Tales of the Dervishes is just that, Sufi tales dating back almost 2000 years. Lovers of first-rate storytelling will find this collection especially enjoyable. These stories, many of them written by classical masters, have been masterfully retold by Shah in his usual elegant precise prose. However these engaging tales are also Sufi teaching-stories, specially constructed to impart and preserve Sufi concepts. Many of the stories in this collection are followed by brief comments by Shah adding historical perspective and/or insight to the particular purpose of the tale. As with everything Shah writes, these appealing stories keep delivering insights and entertainment even after many readings.

A Map of Human Experience

Most books that deal with metaphysics or consciousness are written by people who like to tell others what they have found. We get an individual interpretation magnified and glorified. There seems to be quite a market for such books, which I suppose must mean there is a taste for them. Tales of the Dervishes, a book which contains Teaching Stories from Sufi Masters, is very short on interpretation of Reality, or descriptions of Reality, or categorizations of Reality, and very long on the means to develope one's own perception and understanding. In these pages we find animals and Kings, beggars and fools, a princess, the water of life and many other familar characters and subjects. Watching themes develope and characters interact is like watching a map of human experience slowly develop. What emerges is that you have just been shown yourself.
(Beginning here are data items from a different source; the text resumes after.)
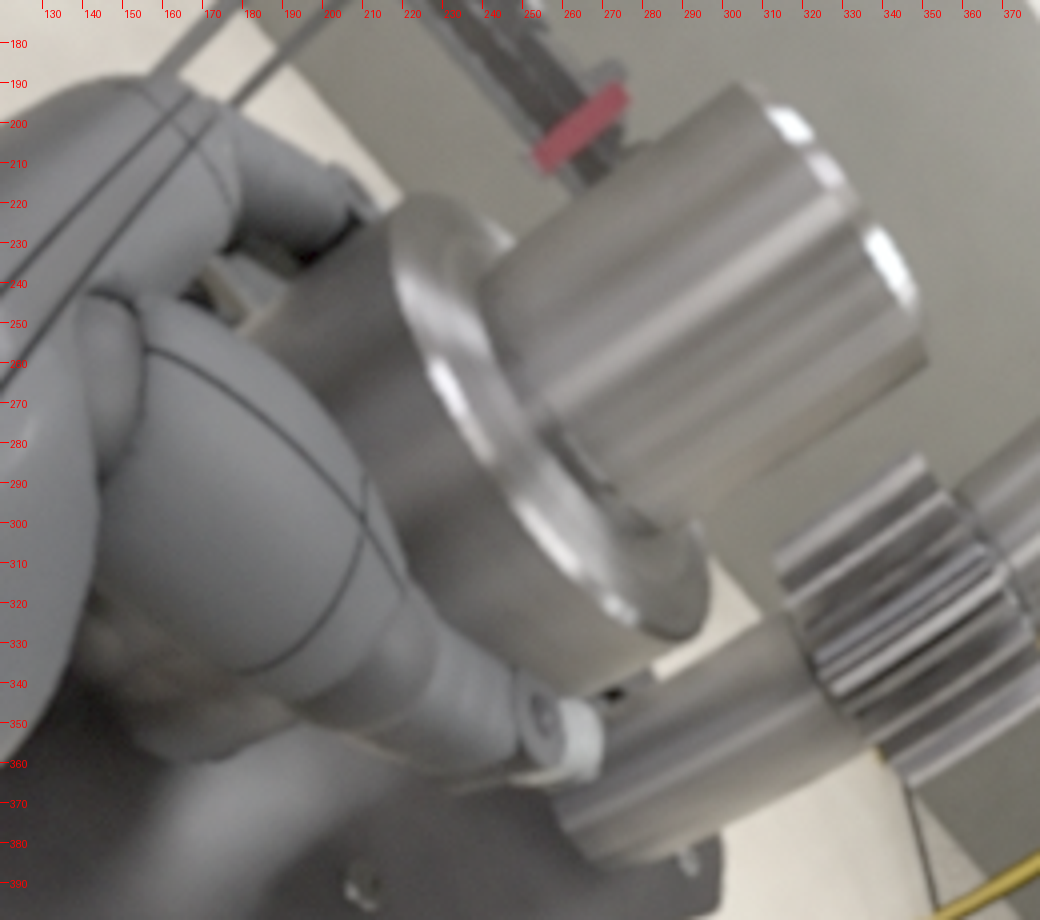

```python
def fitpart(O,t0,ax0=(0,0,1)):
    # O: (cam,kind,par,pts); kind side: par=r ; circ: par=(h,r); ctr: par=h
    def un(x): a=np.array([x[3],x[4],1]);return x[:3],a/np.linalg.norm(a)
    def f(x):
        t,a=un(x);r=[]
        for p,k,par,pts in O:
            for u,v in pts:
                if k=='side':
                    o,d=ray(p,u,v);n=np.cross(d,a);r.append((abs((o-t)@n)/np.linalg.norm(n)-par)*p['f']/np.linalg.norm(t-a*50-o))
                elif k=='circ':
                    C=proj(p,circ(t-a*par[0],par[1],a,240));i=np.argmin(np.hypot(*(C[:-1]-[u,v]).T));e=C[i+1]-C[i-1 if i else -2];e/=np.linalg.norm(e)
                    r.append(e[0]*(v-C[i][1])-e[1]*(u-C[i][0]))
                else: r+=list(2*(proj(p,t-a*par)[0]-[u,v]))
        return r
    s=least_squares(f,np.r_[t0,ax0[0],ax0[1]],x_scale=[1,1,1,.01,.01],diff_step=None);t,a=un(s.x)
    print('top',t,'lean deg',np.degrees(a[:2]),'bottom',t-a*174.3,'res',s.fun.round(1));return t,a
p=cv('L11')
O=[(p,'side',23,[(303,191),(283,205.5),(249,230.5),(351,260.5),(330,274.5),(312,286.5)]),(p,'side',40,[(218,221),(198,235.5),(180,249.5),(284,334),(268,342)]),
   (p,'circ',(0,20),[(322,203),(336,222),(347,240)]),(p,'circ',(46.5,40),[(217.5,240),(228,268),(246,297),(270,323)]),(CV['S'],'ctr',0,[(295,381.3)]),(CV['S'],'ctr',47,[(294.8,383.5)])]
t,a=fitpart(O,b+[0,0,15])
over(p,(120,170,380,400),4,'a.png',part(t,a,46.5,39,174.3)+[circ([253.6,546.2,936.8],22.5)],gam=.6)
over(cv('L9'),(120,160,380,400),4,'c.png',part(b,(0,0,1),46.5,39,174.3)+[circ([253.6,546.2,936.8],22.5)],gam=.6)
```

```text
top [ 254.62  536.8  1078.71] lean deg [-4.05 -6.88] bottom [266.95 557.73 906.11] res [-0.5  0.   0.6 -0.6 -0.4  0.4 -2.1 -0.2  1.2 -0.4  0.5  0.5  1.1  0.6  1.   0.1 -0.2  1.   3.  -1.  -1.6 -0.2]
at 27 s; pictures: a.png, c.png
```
Tales of the dervishes are valuable instruments

The more I read these tales, the more I realize that they they do more than simply point the limitations of certain ways of thinking. They also point to alternative ways of approaching life and the experiences offered during a lifetime. Each time I read it, the book offers me new insights, always helping me move to fresh realizations. I cannot overemphasize how these tales have enabled me to focus and orient my mind so as to make it more receptive. The stories in this collection are thus not only enjoyable reads, they are valuable instruments as well. I strongly recommend this book.

The most beautiful stories I've ever read

I first read TALES OF THE DERVISHES thirty years ago, and I've been re-reading them ever since. My daughter preferred these ancient stories to the standard Western fairy tales at bedtime, asking me to read them to her over and over again, which delighted me because I too found them spellbinding. It's easy to understand why they've endured a thousand years because they are perhaps the most beautiful and intriguing examples of the storytelling art that I've ever encountered.